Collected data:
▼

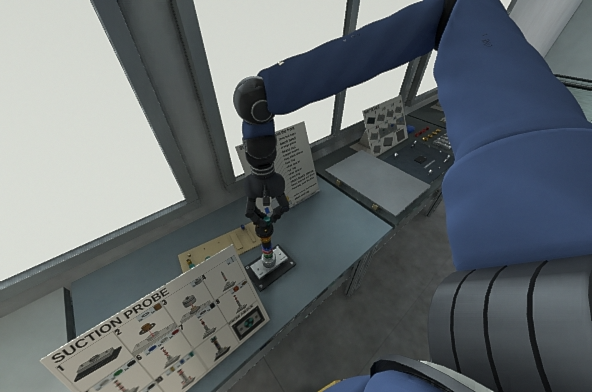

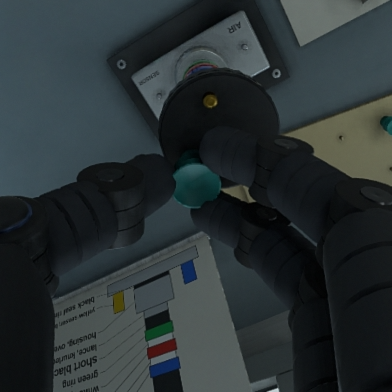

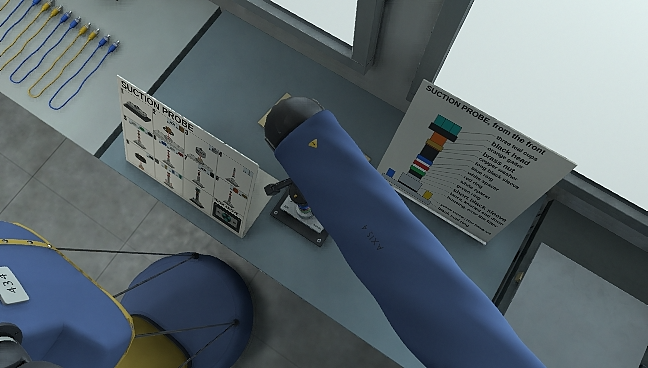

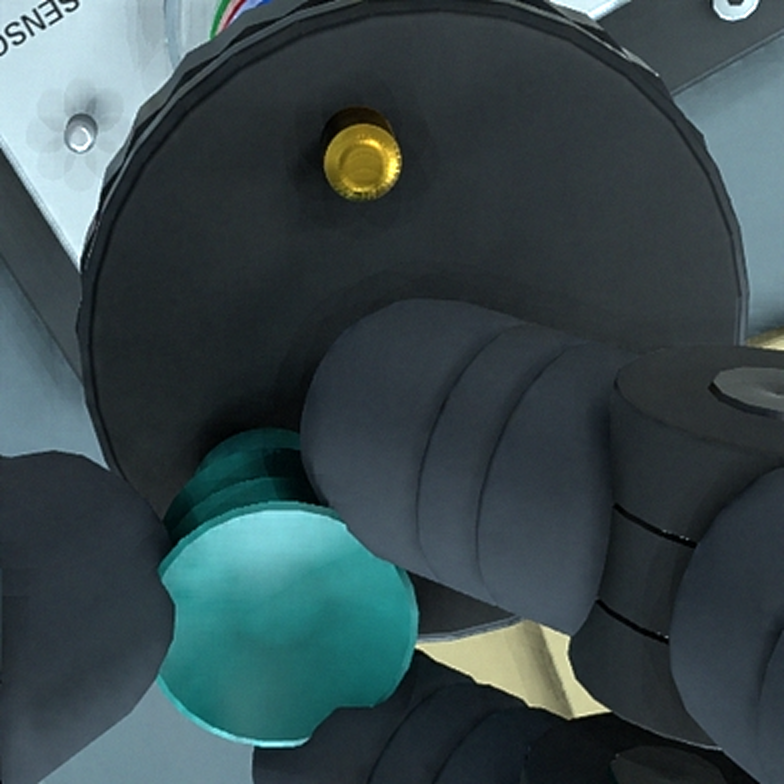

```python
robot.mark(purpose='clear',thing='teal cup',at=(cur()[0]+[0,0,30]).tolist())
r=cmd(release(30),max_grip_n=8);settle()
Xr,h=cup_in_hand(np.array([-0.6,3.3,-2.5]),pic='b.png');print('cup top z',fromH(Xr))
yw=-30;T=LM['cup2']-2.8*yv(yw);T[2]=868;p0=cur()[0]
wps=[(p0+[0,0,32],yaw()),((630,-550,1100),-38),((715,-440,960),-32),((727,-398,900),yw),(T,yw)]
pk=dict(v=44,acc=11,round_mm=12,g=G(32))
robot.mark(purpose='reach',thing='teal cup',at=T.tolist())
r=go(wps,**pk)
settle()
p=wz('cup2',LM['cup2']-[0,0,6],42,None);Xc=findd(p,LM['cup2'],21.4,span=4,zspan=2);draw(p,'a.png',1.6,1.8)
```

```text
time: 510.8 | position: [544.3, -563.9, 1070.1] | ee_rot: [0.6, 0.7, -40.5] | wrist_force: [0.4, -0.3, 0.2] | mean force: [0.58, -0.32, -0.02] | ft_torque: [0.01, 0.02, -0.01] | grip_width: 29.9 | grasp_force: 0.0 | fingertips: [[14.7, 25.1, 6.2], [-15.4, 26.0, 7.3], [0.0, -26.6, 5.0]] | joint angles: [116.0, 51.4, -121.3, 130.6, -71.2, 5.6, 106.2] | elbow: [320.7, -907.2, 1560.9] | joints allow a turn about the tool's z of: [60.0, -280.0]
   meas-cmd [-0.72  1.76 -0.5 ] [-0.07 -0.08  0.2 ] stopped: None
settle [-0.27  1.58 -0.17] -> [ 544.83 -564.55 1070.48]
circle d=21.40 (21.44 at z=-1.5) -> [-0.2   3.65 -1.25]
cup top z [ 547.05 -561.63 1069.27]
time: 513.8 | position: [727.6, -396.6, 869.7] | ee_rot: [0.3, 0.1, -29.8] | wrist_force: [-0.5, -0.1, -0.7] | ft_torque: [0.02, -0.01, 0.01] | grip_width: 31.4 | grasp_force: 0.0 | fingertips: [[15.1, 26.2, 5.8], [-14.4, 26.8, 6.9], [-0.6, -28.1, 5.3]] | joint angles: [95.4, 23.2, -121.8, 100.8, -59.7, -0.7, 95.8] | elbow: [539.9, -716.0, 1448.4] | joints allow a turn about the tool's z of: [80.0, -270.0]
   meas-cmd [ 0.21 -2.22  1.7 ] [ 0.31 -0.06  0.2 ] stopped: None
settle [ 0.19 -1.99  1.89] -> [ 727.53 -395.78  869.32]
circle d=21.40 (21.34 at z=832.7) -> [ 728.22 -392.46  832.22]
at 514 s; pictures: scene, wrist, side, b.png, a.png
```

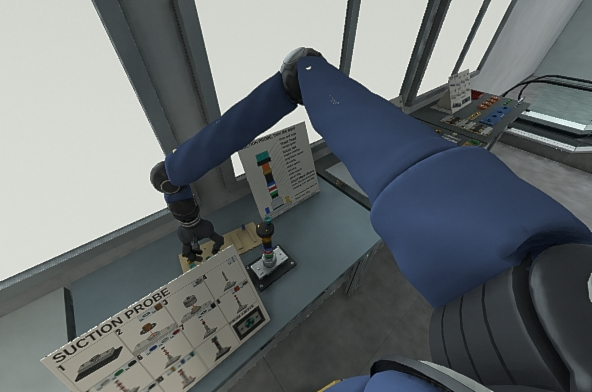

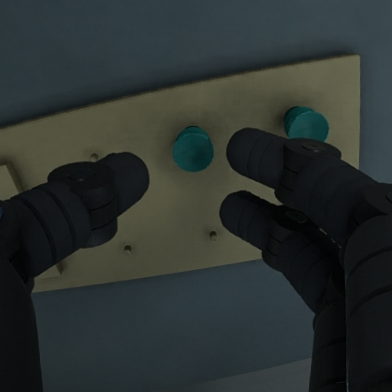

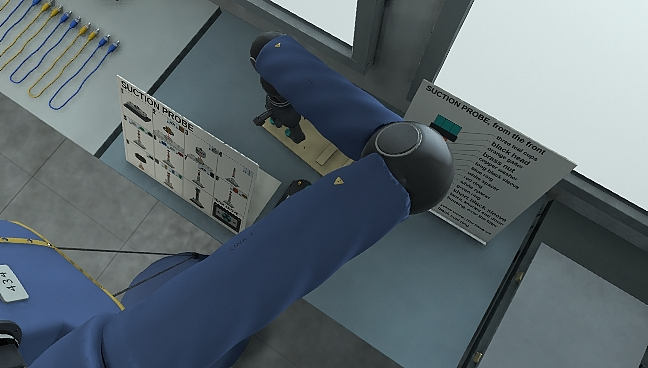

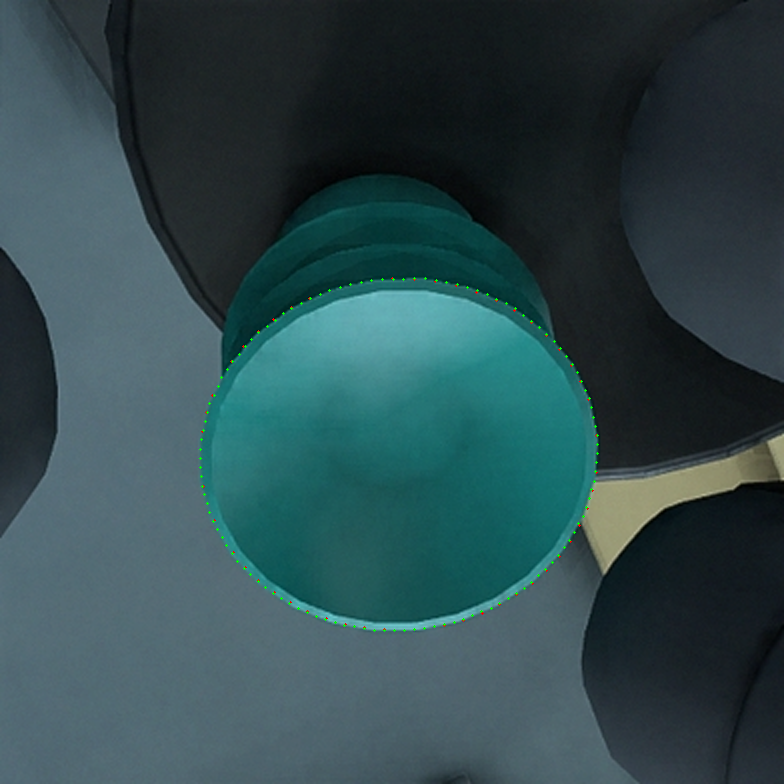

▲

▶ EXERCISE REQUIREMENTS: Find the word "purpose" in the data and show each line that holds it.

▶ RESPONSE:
robot.mark(purpose='clear',thing='teal cup',at=(cur()[0]+[0,0,30]).tolist())
robot.mark(purpose='reach',thing='teal cup',at=T.tolist())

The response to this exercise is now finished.